DM News: Does being named direct marketer of the year validate the one-to-one marketing concept?

Don Peppers: That's an unfair question. If I say, 'Yeah, that validates the concept,' I'm minimizing the concept. If I say, 'No, we didn't need the validation,' I'm minimizing direct marketing. Any direct marketer can see that one-to-one marketing has more to do with their discipline than traditional mass marketing. [However] if there's one business that is the Rodney Dangerfield of marketing, it's direct marketing. I think that the reason we were named direct marketers of the year is primarily because we have done a big job educating other business people about customer-oriented marketing and have made direct marketing more mainstream.

DM News: In one-to-one or customized marketing, is there a risk of hurting impulse sales?

DP: I call that the serendipity argument. You go into a grocery store and you didn't know that you wanted beer, but you buy beer. You think that running across the beer was a random event, but the grocery store has configured their store for the average customer. If I'm delivering your groceries [in a one-to-one selling arrangement], I can suggest impulse purchases that other customers just like you tend to make.

DM News: Cendant chairman Walter Forbes said one-to-one marketing goes against human behavior. People still want to go down the aisle for one thing and then buy four.
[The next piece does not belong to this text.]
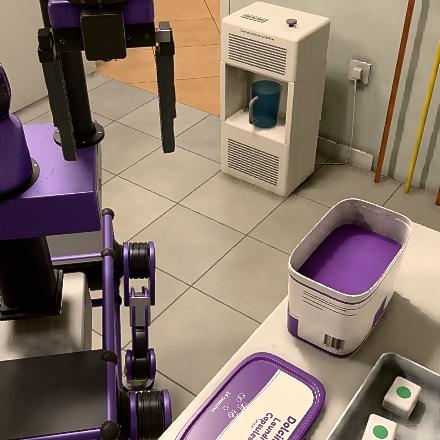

Reaction?

DP: He doesn't understand the concept. Frankly [Cendant] makes a lot of money because their customers aren't informed. It's like AOL [America Online]. A lot of people subscribe and forget about it, and the company continues to collect money. And that's not a customer-friendly business model. Cendant thinks that marketing begins and ends on price and such is not the case. If I remember what a customer wants and make it easier to find it the next time, I can turn him into a loyal customer.

DM News: In any one-to-one marketing discussion, we must talk about privacy. Marketers apparently aren't moving fast enough for government. What's your take?

DP: Privacy is more serious than people think. I don't think privacy has gotten on a lot of radar screens because it doesn't pay immediate dividends, but the European community is putting very onerous restrictions on privacy. There is the example of American Airlines not being able to record in its database that a Swedish passenger was a vegetarian without an explicit agreement from the Swedish passenger. Now, customers are going to get tired repeating themselves. They're going to give permission [to use their personal information, but] companies will secure that information faster if they reassure customers as to uses to which they'll put that information.

DM News: With one-to-one marketing, might consumers think merchants are trying to get to know them too well?

DP: It's a subjective thing. There are little old ladies in trailer parks in the Midwest who like to get junk mail — and I use that term in its pejorative sense: meaningless, stupid mail — because it validates their existence. Whereas, I live in a rich ZIP code, and I get eight or nine, sometimes 15 catalogs every day even though we've never bought anything by mail. To me that's a big annoyance. One important part of any privacy policy should be [some accommodation of individuals' preferences]. I think privacy is a very misunderstood issue in this country. It's going to come back and bite people in a big way.